O ile tych powyższych przykładach praktycznie wszędzie jest to samo,to o tyle w takim Manchesterze zależy to od środowiska w jakim taki młody człowiek się wychowuje czy przebywa, co też miałeś pewnie na myśli.
Wszystko racja.Najlepsze jest to w tym ,że taki nie pójdzie do pracy,bo powie ,że mu ją obcokrajowiec zabiera.Był tak przypadek chyba Szkocji gdzie zabito polaka i takie było też tłumaczenie tych którzy oczywiście należeli do gangu.Bo mu polak zabrał prace.Co najlepsze oni nigdy wcześniej nie pracowali.To złożony i bardzo trudny problem i wszystkich bym jednak do jednego wora nie wrzucał.
Są tam na pewno tacy ,których można wyciągnąć,tacy którzy sami z tego wyjdą,ale i tacy którzy pozostaną do końca cymbałami.
Pewnie masz racje, ale mój syn jest jeszcze w przedszkolu, a też nie chcę od niego wymagać czegoś.zbyt wcześnie. Co.najgorsze nie.wiem czy to będzie lubił, boksu ze mną nie ogląda, jak gram w fight nighta na konsoli i kogoś nokautuje mówi "o jej jaki biedny":-) to nic nie musi znaczyć, ale to fakt.

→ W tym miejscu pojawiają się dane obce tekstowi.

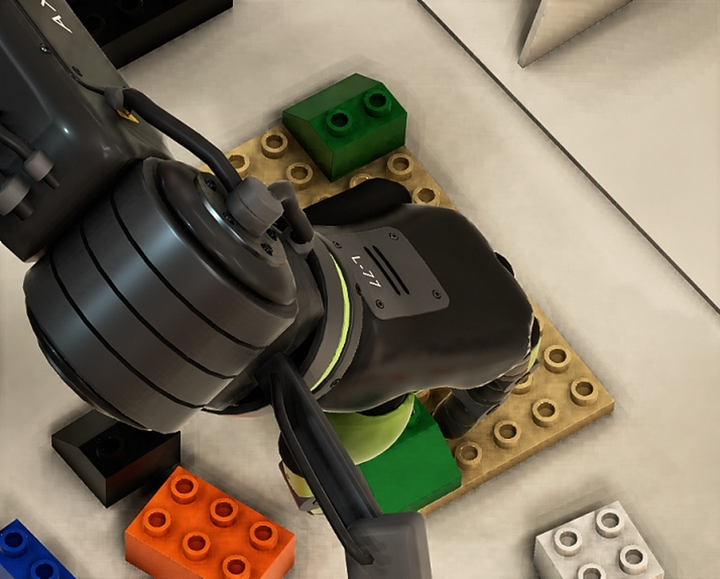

Nawet jak nie będZie mistrzem mam nadzieję że będzie miał jakaś pasję.
oxy,
To o czym piszesz można już nazwać patologią, wydaje mi się że kręgi w jakich.się przebywa mają w 80% wpływ na to kim będziemy, na pewno jest sporo wyjątków, ale.kto z.kim przestaje...

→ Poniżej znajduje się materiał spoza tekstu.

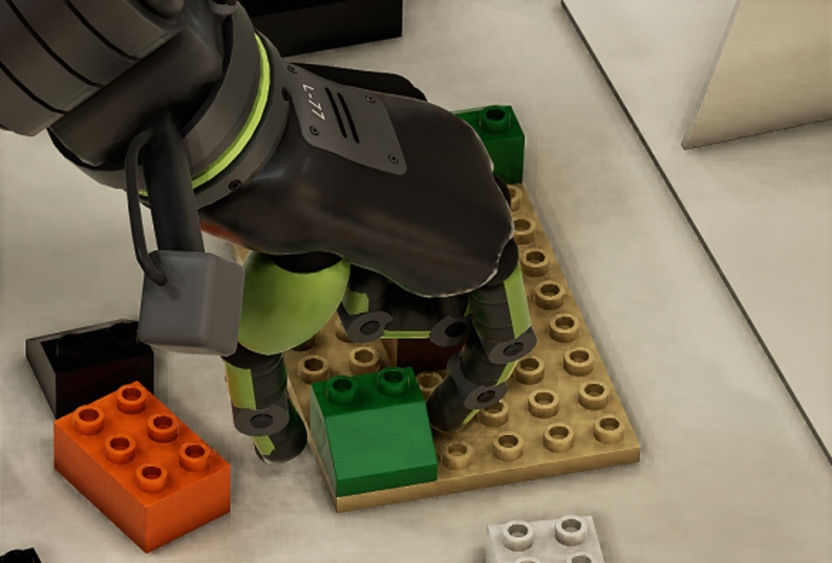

Wiesz może być kimś innym,wrażliwym człowiekiem i mieć inne talenty ale tego typu sporty ,odpowiednio dopasowane przez instruktorów do wieku dzieci ,ruch,zabawy rozwijające ciało,mózg ale też sama filozofia sportu,sztuk walki to coś co warto zaszczepiać,co być może doda dziecku pewności siebie wg. mnie to jest dobre.Poza tym dziecko może nawet grać na pianinie,być utalentowane muzycznie jednak jako przerywnik dla zdrowia ciała dobrze zadbać i o nie.Żeby garbate nie grało np.,:)
Na pewno dla każdego rodzica dumą jest kiedy ich dziecko jest "kimś" gdy dorośnie. Niemniej jednak wolałbym żeby boksował:) czas pokaże z resztą nie ma co gdybać.